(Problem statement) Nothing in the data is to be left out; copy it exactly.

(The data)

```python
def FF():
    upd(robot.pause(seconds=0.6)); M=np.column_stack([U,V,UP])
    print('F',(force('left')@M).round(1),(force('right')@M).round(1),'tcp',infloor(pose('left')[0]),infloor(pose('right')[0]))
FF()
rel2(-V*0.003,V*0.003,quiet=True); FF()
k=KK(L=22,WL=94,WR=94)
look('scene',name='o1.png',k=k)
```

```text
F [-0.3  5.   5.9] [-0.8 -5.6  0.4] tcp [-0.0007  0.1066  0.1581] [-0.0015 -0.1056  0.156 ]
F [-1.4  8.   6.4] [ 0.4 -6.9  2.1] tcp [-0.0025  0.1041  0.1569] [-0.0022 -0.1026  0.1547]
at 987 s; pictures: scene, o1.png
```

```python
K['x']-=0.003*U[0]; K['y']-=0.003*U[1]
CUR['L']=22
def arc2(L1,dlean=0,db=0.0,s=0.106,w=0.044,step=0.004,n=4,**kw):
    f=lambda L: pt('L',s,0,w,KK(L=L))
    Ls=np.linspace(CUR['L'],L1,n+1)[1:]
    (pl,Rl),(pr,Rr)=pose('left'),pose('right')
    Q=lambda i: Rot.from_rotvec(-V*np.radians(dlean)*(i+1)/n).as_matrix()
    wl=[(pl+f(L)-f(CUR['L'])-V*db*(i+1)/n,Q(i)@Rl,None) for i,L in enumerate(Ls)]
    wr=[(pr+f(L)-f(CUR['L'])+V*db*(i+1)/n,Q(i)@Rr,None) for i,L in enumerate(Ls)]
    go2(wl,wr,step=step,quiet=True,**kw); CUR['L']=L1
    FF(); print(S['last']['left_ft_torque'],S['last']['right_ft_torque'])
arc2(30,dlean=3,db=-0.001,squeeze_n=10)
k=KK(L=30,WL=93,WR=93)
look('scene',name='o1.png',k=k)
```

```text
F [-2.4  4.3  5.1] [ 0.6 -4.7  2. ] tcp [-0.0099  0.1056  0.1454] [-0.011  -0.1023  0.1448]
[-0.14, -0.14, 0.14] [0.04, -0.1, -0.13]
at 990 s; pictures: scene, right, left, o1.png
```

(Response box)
```python
def FF():
    upd(robot.pause(seconds=0.6)); M=np.column_stack([U,V,UP])
    print('F',(force('left')@M).round(1),(force('right')@M).round(1),'tcp',infloor(pose('left')[0]),infloor(pose('right')[0]))
FF()
rel2(-V*0.003,V*0.003,quiet=True); FF()
k=KK(L=22,WL=94,WR=94)
look('scene',name='o1.png',k=k)
```

```text
F [-0.3  5.   5.9] [-0.8 -5.6  0.4] tcp [-0.0007  0.1066  0.1581] [-0.0015 -0.1056  0.156 ]
F [-1.4  8.   6.4] [ 0.4 -6.9  2.1] tcp [-0.0025  0.1041  0.1569] [-0.0022 -0.1026  0.1547]
at 987 s; pictures: scene, o1.png
```

```python
K['x']-=0.003*U[0]; K['y']-=0.003*U[1]
CUR['L']=22
def arc2(L1,dlean=0,db=0.0,s=0.106,w=0.044,step=0.004,n=4,**kw):
    f=lambda L: pt('L',s,0,w,KK(L=L))
    Ls=np.linspace(CUR['L'],L1,n+1)[1:]
    (pl,Rl),(pr,Rr)=pose('left'),pose('right')
    Q=lambda i: Rot.from_rotvec(-V*np.radians(dlean)*(i+1)/n).as_matrix()
    wl=[(pl+f(L)-f(CUR['L'])-V*db*(i+1)/n,Q(i)@Rl,None) for i,L in enumerate(Ls)]
    wr=[(pr+f(L)-f(CUR['L'])+V*db*(i+1)/n,Q(i)@Rr,None) for i,L in enumerate(Ls)]
    go2(wl,wr,step=step,quiet=True,**kw); CUR['L']=L1
    FF(); print(S['last']['left_ft_torque'],S['last']['right_ft_torque'])
arc2(30,dlean=3,db=-0.001,squeeze_n=10)
k=KK(L=30,WL=93,WR=93)
look('scene',name='o1.png',k=k)
```

```text
F [-2.4  4.3  5.1] [ 0.6 -4.7  2. ] tcp [-0.0099  0.1056  0.1454] [-0.011  -0.1023  0.1448]
[-0.14, -0.14, 0.14] [0.04, -0.1, -0.13]
at 990 s; pictures: scene, right, left, o1.png
```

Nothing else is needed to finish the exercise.